Antonio Megalizzi aveva scelto di essere europeo, non per necessità, non per casualità. Lo aveva deciso. Non gli bastata più Trento, non più l’Italia, Antonio voleva un mondo senza frontiere, senza gendarmi, senza passaporti, senza discrimini. Il suo antenato Cesare Battisti, deputato al Parlamento di Vienna, era salito sulla forca perchè i trentini fossero italiani, non austriaci, perchè quella terra si sentiva “italiana”. Un secolo dopo, la storia ha svoltato. Le patrie sono troppo piccole per reggere il confronto col grande mondo. L’Europa si offre come grande patria, le culture e le lingue si mescolano, i saperi si ibridano, il Continente diventa il luogo di sfide ideali, non più di trincee e di morti a milioni. I vecchi fanno fatica ad accettare la nuova realtà, e si possono comprendere le loro ragioni. I giovani no, perché loro hanno voglia di libertà e di sfide. I giovani vedono in Europa non soltanto l’opportunità di lavoro, ma sentono l’aria amica della cittadinanza e della meritocrazia, la possibilità di giocarsi le carte senza familismi, senza le forche caudine del ricatto quotidiano.
Nel Duomo di San Vigilio si è celebrata la grandezza di tutto questo.
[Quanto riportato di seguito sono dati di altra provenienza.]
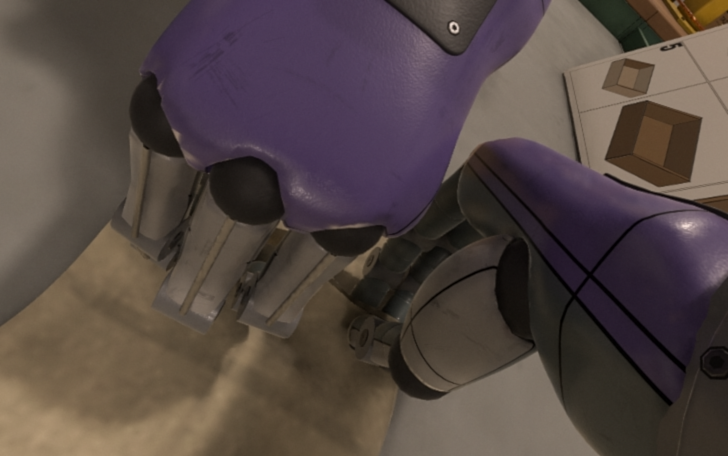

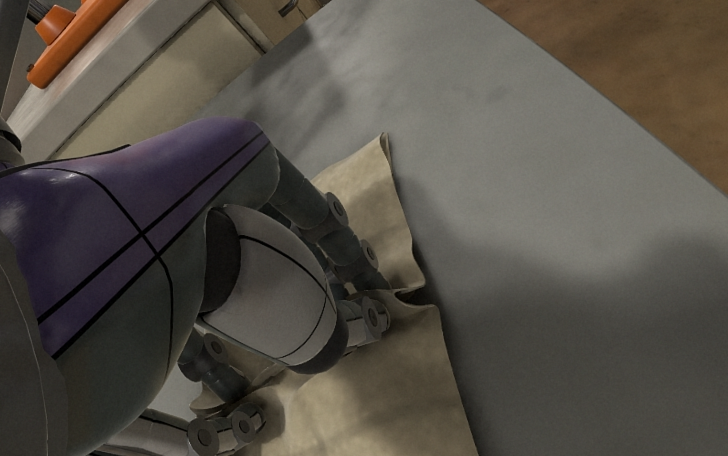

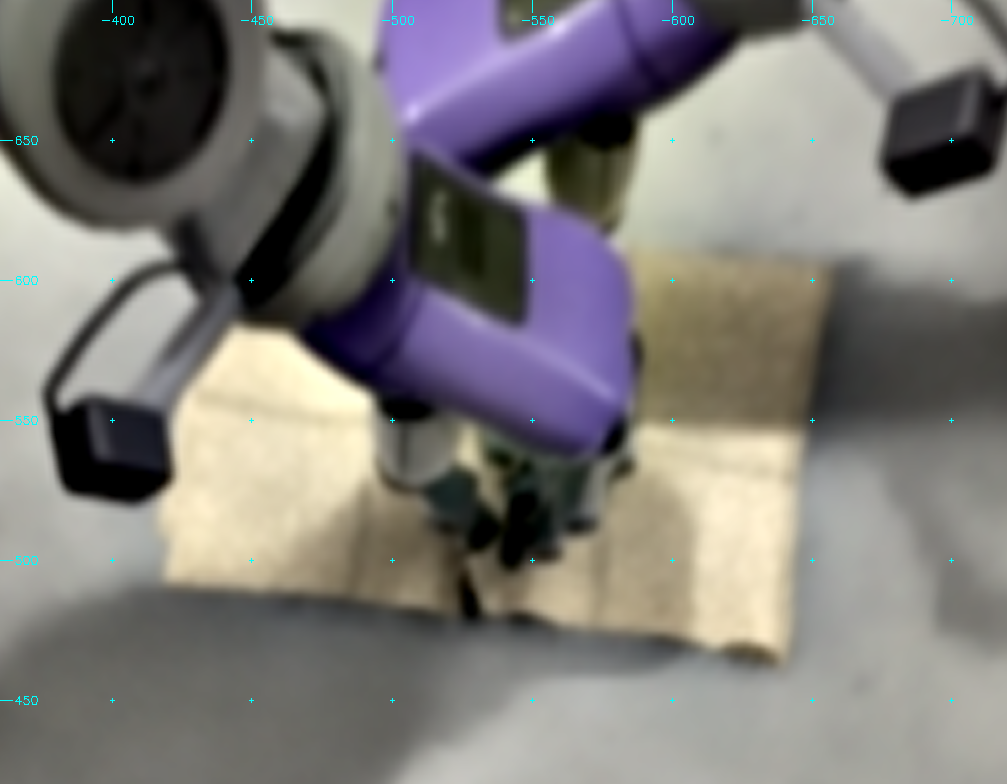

In prima fila, dopo Antonio, Sergio Mattarella, siciliano ed italiano europeista convinto senza dubbi, senza timori. Accanto, il premier Conte, che forse ha cominciato a capire che l’Europa può essere madre, se lo vogliamo. In ogni ordine di fila, i giovani, tanti, tantissimi, senza bandiere divisive, senza dubbi, con la consapevolezza che la loro sfida è l’Europa, è il mondo, in un momento assai buio della nostra storia, con Putin che paventa e minaccia allo stesso tempo una guerra nucleare che potrebbe estinguere l’umanità.
Gli applausi si mescolano alle note che inondano il Duomo e raccontano di una tragedia che va oltre i confini della nazione. Antonio è un martire della civiltà europea, il suo sangue non sarà inutile, come non lo fu il sangue dei cristiani perseguitati per la loro fede. Non sembri forte il paragone. L’Europa ha le sue radici nella cultura cristiana che si innesta e assorbe le culture graca e romana. L’Europa, che è stata luogo delle grandi cattedrali e orrendo teatro dello sterminio degli ebrei ottant’anni fa, può avere un futuro se vinceranno i giovani come Antonio, una speranza sotto cieli minacciosi dell’oggi.
(Non spreco inchiostro per ricordare che Salvini non c’era, e neanche Di Maio…).